美しい自然と調和する施設の映像に、機械音や風の音を織り交ぜ、処理されたウッドチップが土となり、野菜を育て、人へと循環する姿を描きます。環境と食育の視点から、廃棄物処理の価値を再定義するメッセージ性の深い作品です。
日榮新化株式会社様/プロジェクトPR映像
「資源循環プロジェクト」は、廃棄されていた剥離紙をリサイクル可能な専用台紙に置き換えることで、資源の循環とCO₂削減を目指す取り組みです。
本啓蒙動画では、まずゴミが大量に生まれている現実を提示し、視聴者に問題意識を促した上で、このプロジェクトを解決策として紹介。視聴後にプロジェクトへの共感や好感を自然と抱いてもらえるよう、感情に訴える演出が随所に施されており、環境問題という重いテーマを親しみやすく、かつ印象深く伝える映像表現が高く評価されています。
日本エックス線検査株式会社様/事業紹介映像
こちらは、非破壊検査の社会的意義を伝える啓蒙動画です。
非破壊検査とは、構造物を壊すことなく内部の状態を確認し、事故を未然に防ぐ技術。普段は目立たないながらも、社会の安全を支える重要な仕事です。

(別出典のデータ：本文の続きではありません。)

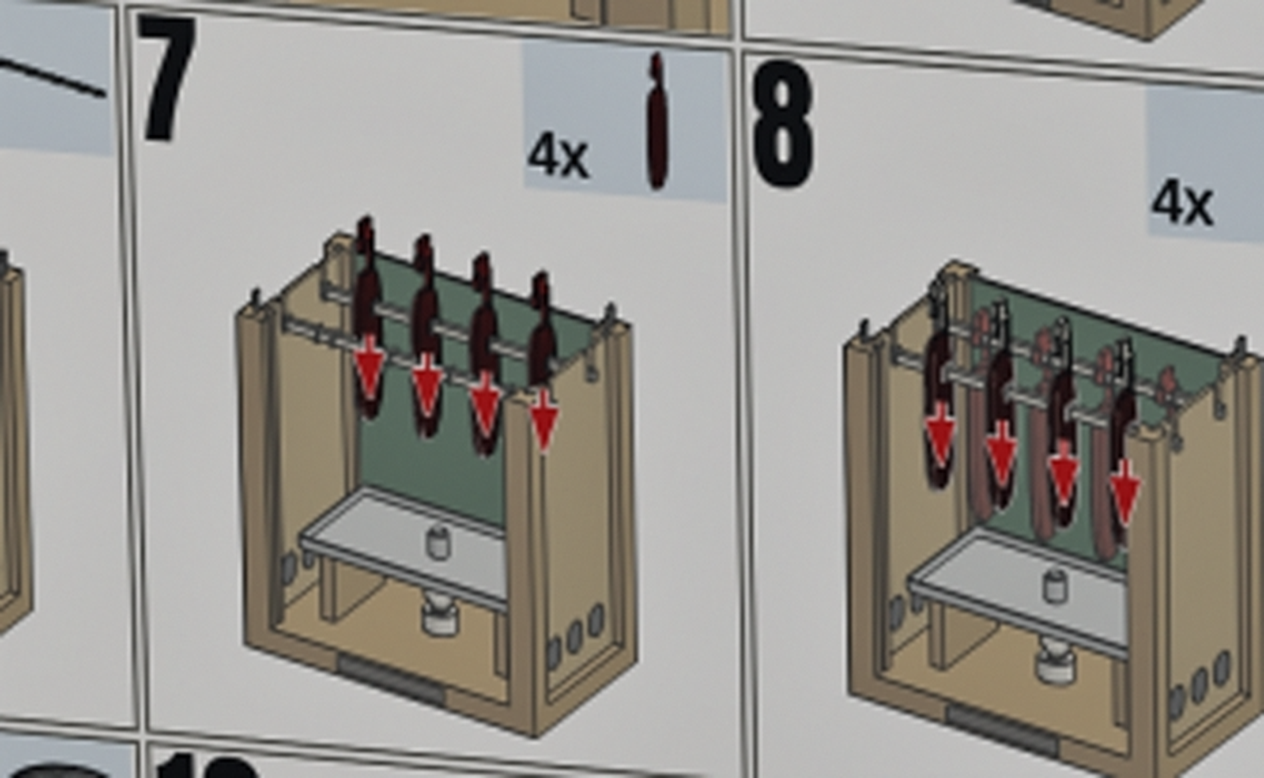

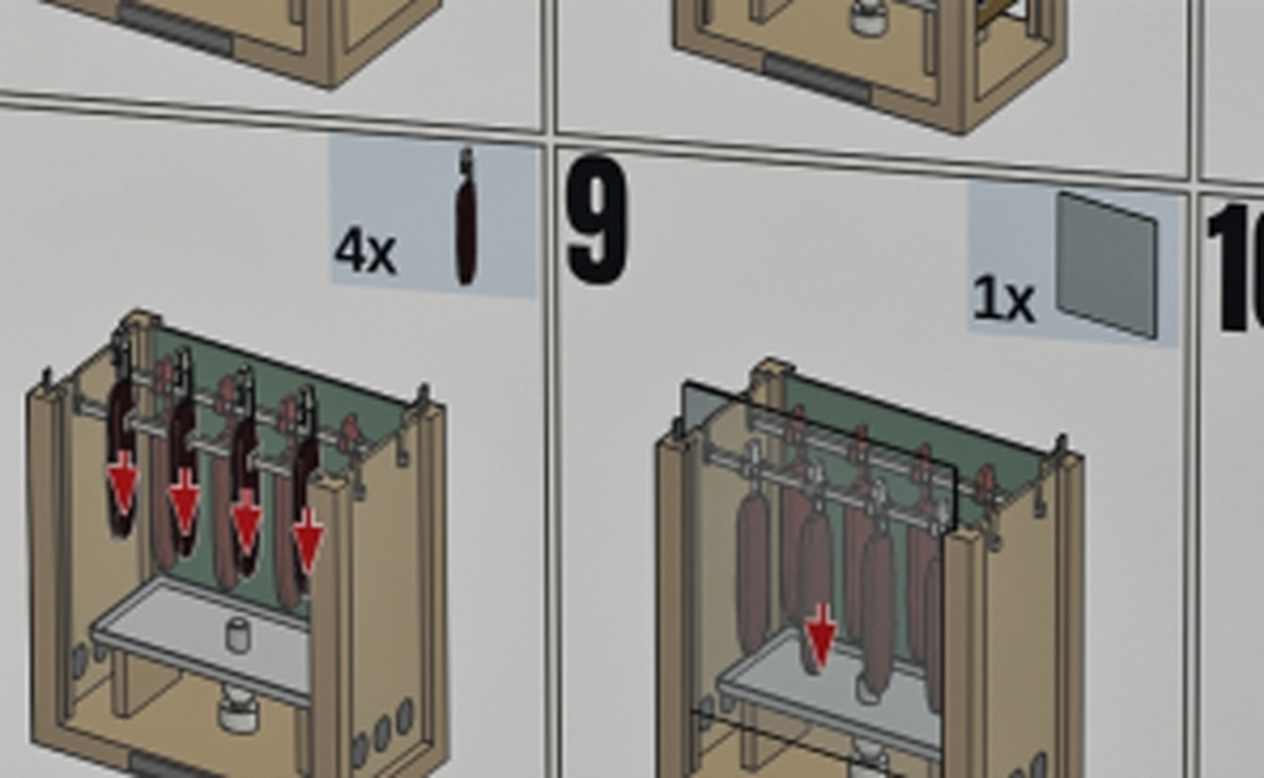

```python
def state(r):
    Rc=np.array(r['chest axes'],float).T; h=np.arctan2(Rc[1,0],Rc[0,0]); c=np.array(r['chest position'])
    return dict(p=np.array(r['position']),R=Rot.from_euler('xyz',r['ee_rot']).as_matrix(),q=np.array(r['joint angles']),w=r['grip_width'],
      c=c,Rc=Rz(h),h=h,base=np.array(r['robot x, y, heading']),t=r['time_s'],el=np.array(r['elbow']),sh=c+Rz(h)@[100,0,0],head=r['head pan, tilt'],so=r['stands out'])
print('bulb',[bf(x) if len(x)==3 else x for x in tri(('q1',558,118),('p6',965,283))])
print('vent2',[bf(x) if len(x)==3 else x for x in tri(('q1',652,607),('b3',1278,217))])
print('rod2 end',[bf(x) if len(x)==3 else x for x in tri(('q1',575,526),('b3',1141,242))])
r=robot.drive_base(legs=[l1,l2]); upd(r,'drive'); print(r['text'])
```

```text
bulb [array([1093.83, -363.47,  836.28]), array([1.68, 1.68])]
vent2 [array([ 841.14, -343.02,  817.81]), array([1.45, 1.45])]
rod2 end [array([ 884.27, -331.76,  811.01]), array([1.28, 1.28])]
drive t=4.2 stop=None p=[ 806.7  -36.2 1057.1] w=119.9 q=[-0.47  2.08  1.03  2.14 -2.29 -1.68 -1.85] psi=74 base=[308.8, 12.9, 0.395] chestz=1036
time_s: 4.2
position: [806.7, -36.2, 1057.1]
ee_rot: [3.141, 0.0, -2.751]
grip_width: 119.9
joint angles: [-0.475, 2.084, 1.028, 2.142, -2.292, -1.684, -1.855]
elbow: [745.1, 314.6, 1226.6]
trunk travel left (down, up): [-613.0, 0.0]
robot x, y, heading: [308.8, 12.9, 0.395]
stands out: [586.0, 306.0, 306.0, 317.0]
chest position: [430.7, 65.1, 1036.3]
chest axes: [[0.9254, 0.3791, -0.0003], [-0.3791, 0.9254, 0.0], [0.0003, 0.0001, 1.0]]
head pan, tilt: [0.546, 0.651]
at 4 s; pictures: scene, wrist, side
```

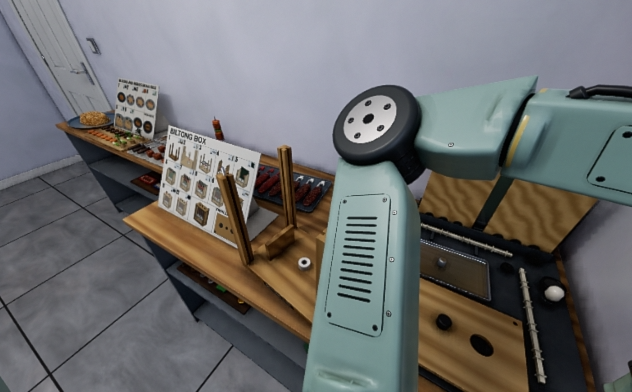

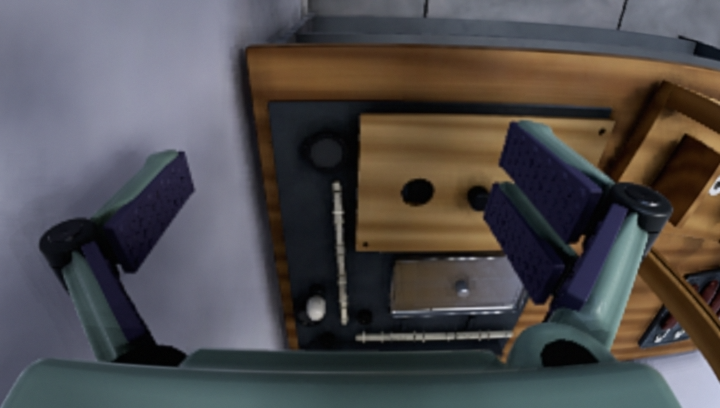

この啓蒙動画では、「見えない貢献」に焦点を当て、非破壊検査の価値を広く伝えることを目指しました。BGMやカットごとの演出にもこだわり、視聴後には共感や敬意が自然と生まれる構成に。社会貢献性を感情に訴える映像表現が特徴です。
まとめ
今回は啓蒙動画について紹介しましたがいかがでしたでしょうか。
啓蒙動画において重要なポイントは、対象となるターゲット層をよく考えてわかりやすい演出をするということです。商用の動画広告にも通じる部分ではありますが、啓蒙動画の場合にはより一層、視聴者の心情に寄り添う演出上の工夫が必要と言えます。
啓蒙動画を制作する際には、是非上記のポイントにも注意を払ってアイデアを練ってみてください。